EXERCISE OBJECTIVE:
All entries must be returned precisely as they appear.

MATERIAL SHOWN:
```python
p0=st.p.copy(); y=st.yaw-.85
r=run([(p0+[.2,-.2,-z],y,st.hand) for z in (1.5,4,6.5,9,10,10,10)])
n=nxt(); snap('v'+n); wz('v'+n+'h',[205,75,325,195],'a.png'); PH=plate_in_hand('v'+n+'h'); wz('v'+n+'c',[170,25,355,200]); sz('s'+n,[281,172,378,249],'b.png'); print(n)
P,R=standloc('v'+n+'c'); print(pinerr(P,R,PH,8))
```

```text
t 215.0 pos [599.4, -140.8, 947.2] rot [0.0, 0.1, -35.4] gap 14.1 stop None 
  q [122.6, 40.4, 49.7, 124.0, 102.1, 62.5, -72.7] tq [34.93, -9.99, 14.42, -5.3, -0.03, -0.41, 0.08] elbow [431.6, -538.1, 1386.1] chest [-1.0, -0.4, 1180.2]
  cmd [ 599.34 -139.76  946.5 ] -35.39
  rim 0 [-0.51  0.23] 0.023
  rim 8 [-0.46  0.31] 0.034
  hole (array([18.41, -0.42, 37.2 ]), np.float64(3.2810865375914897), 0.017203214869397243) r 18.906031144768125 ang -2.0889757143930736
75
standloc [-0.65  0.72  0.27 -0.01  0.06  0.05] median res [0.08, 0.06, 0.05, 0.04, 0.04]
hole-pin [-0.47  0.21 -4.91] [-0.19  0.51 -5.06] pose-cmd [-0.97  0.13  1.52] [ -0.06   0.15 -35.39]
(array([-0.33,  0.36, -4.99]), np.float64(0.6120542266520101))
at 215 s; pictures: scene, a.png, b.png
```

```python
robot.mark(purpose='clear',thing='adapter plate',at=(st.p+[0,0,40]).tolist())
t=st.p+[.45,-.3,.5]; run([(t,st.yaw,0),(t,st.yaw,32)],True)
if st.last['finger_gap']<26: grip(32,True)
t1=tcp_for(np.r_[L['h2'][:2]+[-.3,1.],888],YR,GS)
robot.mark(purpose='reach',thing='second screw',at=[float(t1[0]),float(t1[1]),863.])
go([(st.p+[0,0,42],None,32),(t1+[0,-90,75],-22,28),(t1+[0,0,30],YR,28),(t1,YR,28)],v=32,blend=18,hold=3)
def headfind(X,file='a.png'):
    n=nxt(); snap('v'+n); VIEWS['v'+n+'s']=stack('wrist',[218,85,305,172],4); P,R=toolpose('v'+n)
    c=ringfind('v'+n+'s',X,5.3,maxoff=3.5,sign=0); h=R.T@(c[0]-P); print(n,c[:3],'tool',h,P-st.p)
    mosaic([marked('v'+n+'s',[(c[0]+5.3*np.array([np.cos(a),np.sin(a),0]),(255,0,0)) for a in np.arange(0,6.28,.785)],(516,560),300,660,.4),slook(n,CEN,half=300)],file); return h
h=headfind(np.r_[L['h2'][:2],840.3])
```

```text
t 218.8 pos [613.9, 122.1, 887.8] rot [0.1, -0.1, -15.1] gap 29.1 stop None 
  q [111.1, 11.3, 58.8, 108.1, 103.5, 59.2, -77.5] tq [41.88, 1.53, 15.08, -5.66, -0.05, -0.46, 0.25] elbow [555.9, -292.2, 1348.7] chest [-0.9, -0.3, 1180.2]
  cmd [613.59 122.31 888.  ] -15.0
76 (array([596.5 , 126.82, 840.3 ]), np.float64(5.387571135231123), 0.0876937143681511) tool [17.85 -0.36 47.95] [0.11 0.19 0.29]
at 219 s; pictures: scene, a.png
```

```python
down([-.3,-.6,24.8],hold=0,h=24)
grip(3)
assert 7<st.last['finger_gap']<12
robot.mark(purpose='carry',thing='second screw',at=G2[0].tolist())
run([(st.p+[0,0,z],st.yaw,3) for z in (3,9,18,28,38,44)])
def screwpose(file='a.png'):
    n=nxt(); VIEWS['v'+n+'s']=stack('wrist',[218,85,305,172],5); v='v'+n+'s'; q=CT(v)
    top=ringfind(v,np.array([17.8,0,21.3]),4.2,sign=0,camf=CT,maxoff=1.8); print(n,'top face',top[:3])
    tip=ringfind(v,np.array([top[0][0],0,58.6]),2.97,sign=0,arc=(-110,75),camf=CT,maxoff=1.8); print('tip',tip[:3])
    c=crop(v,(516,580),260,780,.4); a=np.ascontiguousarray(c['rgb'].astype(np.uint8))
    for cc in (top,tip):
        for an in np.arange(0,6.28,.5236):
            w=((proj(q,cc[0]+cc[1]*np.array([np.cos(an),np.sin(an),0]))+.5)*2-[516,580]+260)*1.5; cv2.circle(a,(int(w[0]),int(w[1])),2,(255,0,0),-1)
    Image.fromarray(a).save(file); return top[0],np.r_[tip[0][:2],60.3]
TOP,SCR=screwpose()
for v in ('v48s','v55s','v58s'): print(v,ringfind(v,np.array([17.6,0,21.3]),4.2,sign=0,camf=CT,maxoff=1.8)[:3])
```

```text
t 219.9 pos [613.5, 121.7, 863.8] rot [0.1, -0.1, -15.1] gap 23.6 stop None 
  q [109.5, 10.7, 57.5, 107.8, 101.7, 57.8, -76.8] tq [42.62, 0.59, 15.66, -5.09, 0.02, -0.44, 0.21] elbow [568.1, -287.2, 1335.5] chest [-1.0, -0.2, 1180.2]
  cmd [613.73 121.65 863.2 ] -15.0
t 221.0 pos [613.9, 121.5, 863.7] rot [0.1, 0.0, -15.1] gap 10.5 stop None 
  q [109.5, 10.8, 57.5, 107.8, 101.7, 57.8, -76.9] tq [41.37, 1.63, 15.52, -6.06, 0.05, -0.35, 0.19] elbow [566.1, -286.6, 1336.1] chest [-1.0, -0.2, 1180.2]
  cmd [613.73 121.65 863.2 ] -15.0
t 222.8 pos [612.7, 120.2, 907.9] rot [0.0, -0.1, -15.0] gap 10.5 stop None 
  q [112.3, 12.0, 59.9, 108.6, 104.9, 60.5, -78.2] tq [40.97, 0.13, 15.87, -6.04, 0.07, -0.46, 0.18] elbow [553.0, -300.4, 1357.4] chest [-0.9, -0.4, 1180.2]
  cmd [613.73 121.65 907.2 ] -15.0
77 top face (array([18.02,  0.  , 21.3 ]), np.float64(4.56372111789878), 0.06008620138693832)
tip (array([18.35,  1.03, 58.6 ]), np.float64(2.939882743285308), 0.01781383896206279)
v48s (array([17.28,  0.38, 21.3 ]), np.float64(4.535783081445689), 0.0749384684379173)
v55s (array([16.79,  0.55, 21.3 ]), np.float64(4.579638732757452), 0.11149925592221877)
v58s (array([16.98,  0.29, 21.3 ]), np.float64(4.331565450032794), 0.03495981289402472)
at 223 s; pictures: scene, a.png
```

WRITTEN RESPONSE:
```python
p0=st.p.copy(); y=st.yaw-.85
r=run([(p0+[.2,-.2,-z],y,st.hand) for z in (1.5,4,6.5,9,10,10,10)])
n=nxt(); snap('v'+n); wz('v'+n+'h',[205,75,325,195],'a.png'); PH=plate_in_hand('v'+n+'h'); wz('v'+n+'c',[170,25,355,200]); sz('s'+n,[281,172,378,249],'b.png'); print(n)
P,R=standloc('v'+n+'c'); print(pinerr(P,R,PH,8))
```

```text
t 215.0 pos [599.4, -140.8, 947.2] rot [0.0, 0.1, -35.4] gap 14.1 stop None 
  q [122.6, 40.4, 49.7, 124.0, 102.1, 62.5, -72.7] tq [34.93, -9.99, 14.42, -5.3, -0.03, -0.41, 0.08] elbow [431.6, -538.1, 1386.1] chest [-1.0, -0.4, 1180.2]
  cmd [ 599.34 -139.76  946.5 ] -35.39
  rim 0 [-0.51  0.23] 0.023
  rim 8 [-0.46  0.31] 0.034
  hole (array([18.41, -0.42, 37.2 ]), np.float64(3.2810865375914897), 0.017203214869397243) r 18.906031144768125 ang -2.0889757143930736
75
standloc [-0.65  0.72  0.27 -0.01  0.06  0.05] median res [0.08, 0.06, 0.05, 0.04, 0.04]
hole-pin [-0.47  0.21 -4.91] [-0.19  0.51 -5.06] pose-cmd [-0.97  0.13  1.52] [ -0.06   0.15 -35.39]
(array([-0.33,  0.36, -4.99]), np.float64(0.6120542266520101))
at 215 s; pictures: scene, a.png, b.png
```

```python
robot.mark(purpose='clear',thing='adapter plate',at=(st.p+[0,0,40]).tolist())
t=st.p+[.45,-.3,.5]; run([(t,st.yaw,0),(t,st.yaw,32)],True)
if st.last['finger_gap']<26: grip(32,True)
t1=tcp_for(np.r_[L['h2'][:2]+[-.3,1.],888],YR,GS)
robot.mark(purpose='reach',thing='second screw',at=[float(t1[0]),float(t1[1]),863.])
go([(st.p+[0,0,42],None,32),(t1+[0,-90,75],-22,28),(t1+[0,0,30],YR,28),(t1,YR,28)],v=32,blend=18,hold=3)
def headfind(X,file='a.png'):
    n=nxt(); snap('v'+n); VIEWS['v'+n+'s']=stack('wrist',[218,85,305,172],4); P,R=toolpose('v'+n)
    c=ringfind('v'+n+'s',X,5.3,maxoff=3.5,sign=0); h=R.T@(c[0]-P); print(n,c[:3],'tool',h,P-st.p)
    mosaic([marked('v'+n+'s',[(c[0]+5.3*np.array([np.cos(a),np.sin(a),0]),(255,0,0)) for a in np.arange(0,6.28,.785)],(516,560),300,660,.4),slook(n,CEN,half=300)],file); return h
h=headfind(np.r_[L['h2'][:2],840.3])
```

```text
t 218.8 pos [613.9, 122.1, 887.8] rot [0.1, -0.1, -15.1] gap 29.1 stop None 
  q [111.1, 11.3, 58.8, 108.1, 103.5, 59.2, -77.5] tq [41.88, 1.53, 15.08, -5.66, -0.05, -0.46, 0.25] elbow [555.9, -292.2, 1348.7] chest [-0.9, -0.3, 1180.2]
  cmd [613.59 122.31 888.  ] -15.0
76 (array([596.5 , 126.82, 840.3 ]), np.float64(5.387571135231123), 0.0876937143681511) tool [17.85 -0.36 47.95] [0.11 0.19 0.29]
at 219 s; pictures: scene, a.png
```

```python
down([-.3,-.6,24.8],hold=0,h=24)
grip(3)
assert 7<st.last['finger_gap']<12
robot.mark(purpose='carry',thing='second screw',at=G2[0].tolist())
run([(st.p+[0,0,z],st.yaw,3) for z in (3,9,18,28,38,44)])
def screwpose(file='a.png'):
    n=nxt(); VIEWS['v'+n+'s']=stack('wrist',[218,85,305,172],5); v='v'+n+'s'; q=CT(v)
    top=ringfind(v,np.array([17.8,0,21.3]),4.2,sign=0,camf=CT,maxoff=1.8); print(n,'top face',top[:3])
    tip=ringfind(v,np.array([top[0][0],0,58.6]),2.97,sign=0,arc=(-110,75),camf=CT,maxoff=1.8); print('tip',tip[:3])
    c=crop(v,(516,580),260,780,.4); a=np.ascontiguousarray(c['rgb'].astype(np.uint8))
    for cc in (top,tip):
        for an in np.arange(0,6.28,.5236):
            w=((proj(q,cc[0]+cc[1]*np.array([np.cos(an),np.sin(an),0]))+.5)*2-[516,580]+260)*1.5; cv2.circle(a,(int(w[0]),int(w[1])),2,(255,0,0),-1)
    Image.fromarray(a).save(file); return top[0],np.r_[tip[0][:2],60.3]
TOP,SCR=screwpose()
for v in ('v48s','v55s','v58s'): print(v,ringfind(v,np.array([17.6,0,21.3]),4.2,sign=0,camf=CT,maxoff=1.8)[:3])
```

```text
t 219.9 pos [613.5, 121.7, 863.8] rot [0.1, -0.1, -15.1] gap 23.6 stop None 
  q [109.5, 10.7, 57.5, 107.8, 101.7, 57.8, -76.8] tq [42.62, 0.59, 15.66, -5.09, 0.02, -0.44, 0.21] elbow [568.1, -287.2, 1335.5] chest [-1.0, -0.2, 1180.2]
  cmd [613.73 121.65 863.2 ] -15.0
t 221.0 pos [613.9, 121.5, 863.7] rot [0.1, 0.0, -15.1] gap 10.5 stop None 
  q [109.5, 10.8, 57.5, 107.8, 101.7, 57.8, -76.9] tq [41.37, 1.63, 15.52, -6.06, 0.05, -0.35, 0.19] elbow [566.1, -286.6, 1336.1] chest [-1.0, -0.2, 1180.2]
  cmd [613.73 121.65 863.2 ] -15.0
t 222.8 pos [612.7, 120.2, 907.9] rot [0.0, -0.1, -15.0] gap 10.5 stop None 
  q [112.3, 12.0, 59.9, 108.6, 104.9, 60.5, -78.2] tq [40.97, 0.13, 15.87, -6.04, 0.07, -0.46, 0.18] elbow [553.0, -300.4, 1357.4] chest [-0.9, -0.4, 1180.2]
  cmd [613.73 121.65 907.2 ] -15.0
77 top face (array([18.02,  0.  , 21.3 ]), np.float64(4.56372111789878), 0.06008620138693832)
tip (array([18.35,  1.03, 58.6 ]), np.float64(2.939882743285308), 0.01781383896206279)
v48s (array([17.28,  0.38, 21.3 ]), np.float64(4.535783081445689), 0.0749384684379173)
v55s (array([16.79,  0.55, 21.3 ]), np.float64(4.579638732757452), 0.11149925592221877)
v58s (array([16.98,  0.29, 21.3 ]), np.float64(4.331565450032794), 0.03495981289402472)
at 223 s; pictures: scene, a.png
```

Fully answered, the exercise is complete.